Jack laughed. “Well, I’ve been waiting. Hiemy’s been holed up like Caractacus Potts working on Chitty Chitty Bang Bang. He’s been like that ever since we were at school. Every time he calls me up with a new discovery, insists that I come and see it, I agree to go, and then he realizes he needs more time to make absolutely sure. So before going I usually wait until he’s come to see me personally three times. Then I know. It’s a fine art.”

“I’m sworn to secrecy. I could tell you what it is, but I can’t. That was his condition for allowing me to help them in the lab.”

“That’s part of the game too.” He looked into her eyes, thought for a moment, then spoke carefully. “I’ve been thinking about your mother a lot over the past days. You know when I saw her last year I hadn’t been in contact with her since before you were born and when I did see her, it was for only a few moments in the archaeological site at Herculaneum. But I’ve got a perfect memory of her from when we were together all those years ago, like a favorite old film that will never change. You’re in that film now too. It’s as if we’re a family together. I can see a lot of her in you.”

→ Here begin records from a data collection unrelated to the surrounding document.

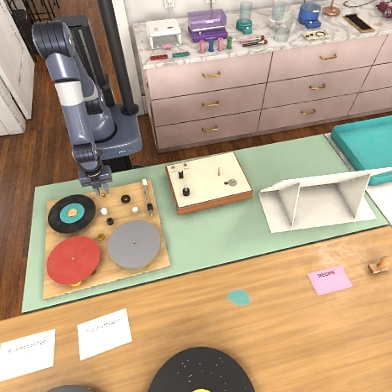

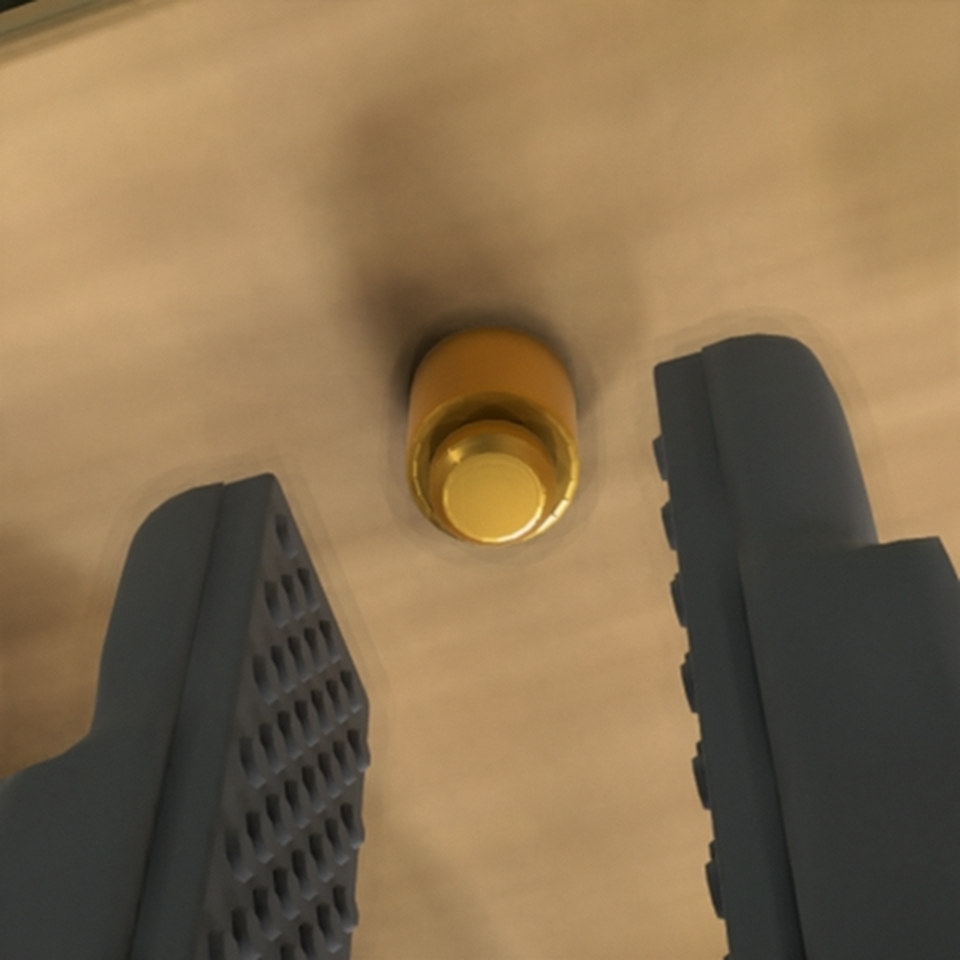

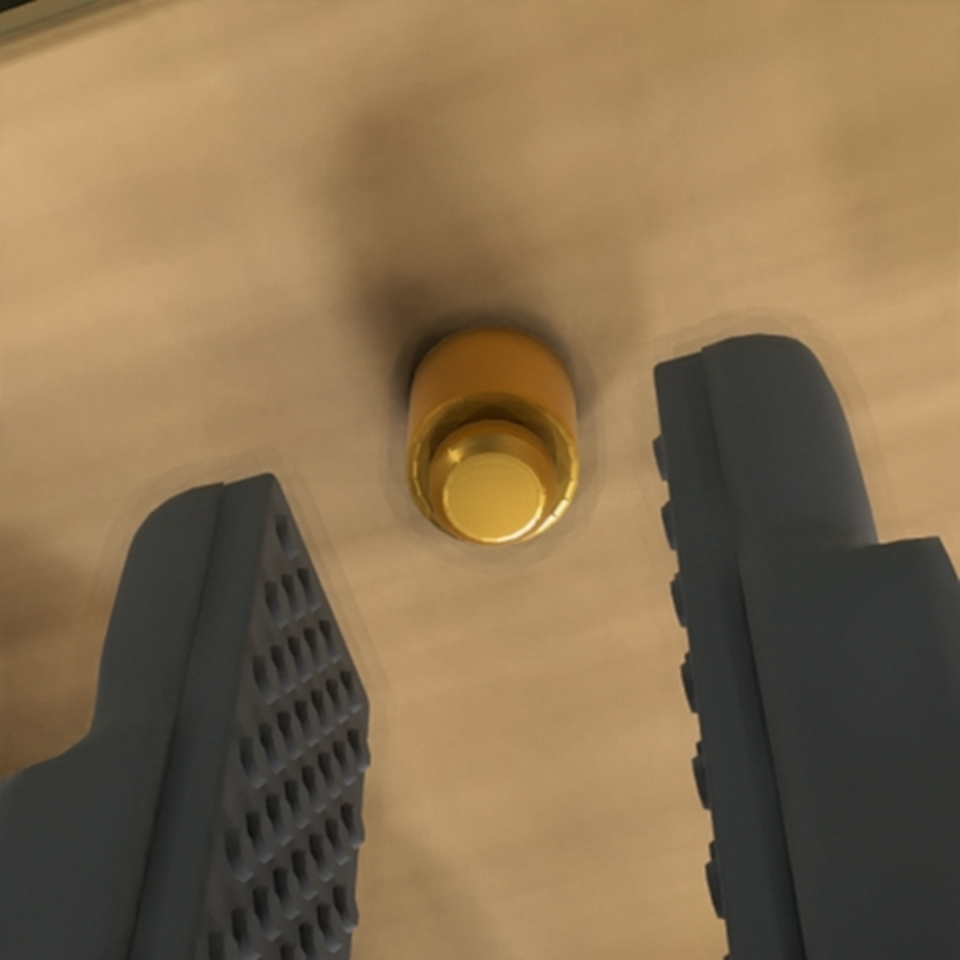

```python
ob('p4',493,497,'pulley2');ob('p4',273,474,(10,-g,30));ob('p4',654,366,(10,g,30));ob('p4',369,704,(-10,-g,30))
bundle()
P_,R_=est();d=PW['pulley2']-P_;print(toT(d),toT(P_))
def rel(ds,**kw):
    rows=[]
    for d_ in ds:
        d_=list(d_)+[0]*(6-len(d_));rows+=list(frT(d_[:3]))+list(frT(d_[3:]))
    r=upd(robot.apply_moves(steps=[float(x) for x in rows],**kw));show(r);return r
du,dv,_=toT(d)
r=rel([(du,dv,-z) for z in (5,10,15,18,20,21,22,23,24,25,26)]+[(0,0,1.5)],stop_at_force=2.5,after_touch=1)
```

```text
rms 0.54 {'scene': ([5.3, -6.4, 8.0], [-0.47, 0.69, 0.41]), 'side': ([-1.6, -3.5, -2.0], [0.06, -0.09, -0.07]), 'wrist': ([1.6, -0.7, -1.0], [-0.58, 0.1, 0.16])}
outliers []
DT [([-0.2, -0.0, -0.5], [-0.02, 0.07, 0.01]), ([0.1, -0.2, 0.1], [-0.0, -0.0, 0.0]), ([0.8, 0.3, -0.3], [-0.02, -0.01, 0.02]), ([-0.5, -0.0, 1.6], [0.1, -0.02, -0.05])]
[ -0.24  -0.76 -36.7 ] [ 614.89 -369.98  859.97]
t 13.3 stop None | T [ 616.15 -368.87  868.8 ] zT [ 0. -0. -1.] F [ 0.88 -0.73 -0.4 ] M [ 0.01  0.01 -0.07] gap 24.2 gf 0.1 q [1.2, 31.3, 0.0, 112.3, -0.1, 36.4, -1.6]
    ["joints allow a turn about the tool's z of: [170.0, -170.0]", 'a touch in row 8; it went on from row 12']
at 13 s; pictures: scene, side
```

“When she told me about you the last time I saw her, she said the same about you,” Rebecca said. “She was planning to contact you after my sixteenth birthday, you know. She said she always meant to, once I was old enough to look after myself. My birthday was a month after she disappeared.” Rebecca looked at Jack with unfathomable eyes, and then draped her arms around him and rested her head on his shoulders. Jack held her tight, and smiled. “Maybe she was right,” he said. “Maybe there is a bit of me in you.”

“Not the seasick bit, I hope.”

“I do not get seasick.”

“Yeah, right.” She leaned back into the bridge and yelled, “Dr. Jack Howard, famous underwater archaeologist and commando extraordinaire, gets seasick.”

“Time you were back in school,” Jack grumbled.

“Hah. We’re on the high seas. I’ve been reading about that too. Out here, no laws apply.”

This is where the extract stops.